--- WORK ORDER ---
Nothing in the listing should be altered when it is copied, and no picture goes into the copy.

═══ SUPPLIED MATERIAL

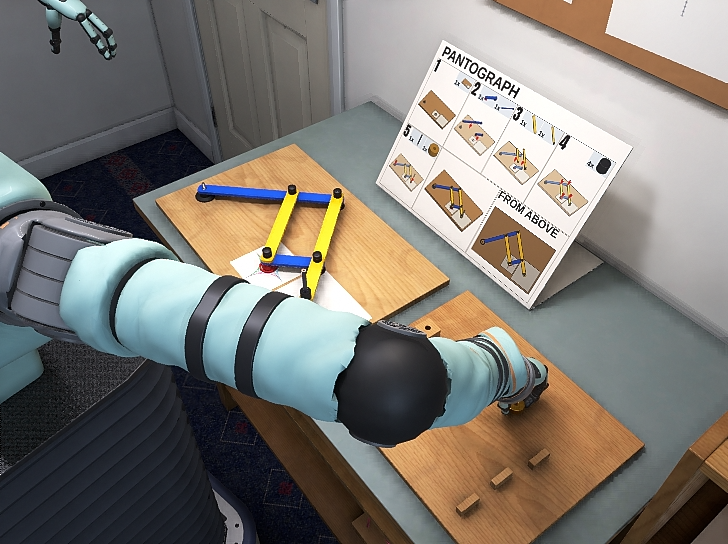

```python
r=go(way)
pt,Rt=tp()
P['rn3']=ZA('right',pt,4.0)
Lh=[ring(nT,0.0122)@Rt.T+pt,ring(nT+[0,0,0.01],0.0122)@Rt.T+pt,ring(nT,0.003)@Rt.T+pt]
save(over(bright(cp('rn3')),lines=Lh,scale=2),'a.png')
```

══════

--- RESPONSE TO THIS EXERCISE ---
```python
r=go(way)
pt,Rt=tp()
P['rn3']=ZA('right',pt,4.0)
Lh=[ring(nT,0.0122)@Rt.T+pt,ring(nT+[0,0,0.01],0.0122)@Rt.T+pt,ring(nT,0.003)@Rt.T+pt]
save(over(bright(cp('rn3')),lines=Lh,scale=2),'a.png')
```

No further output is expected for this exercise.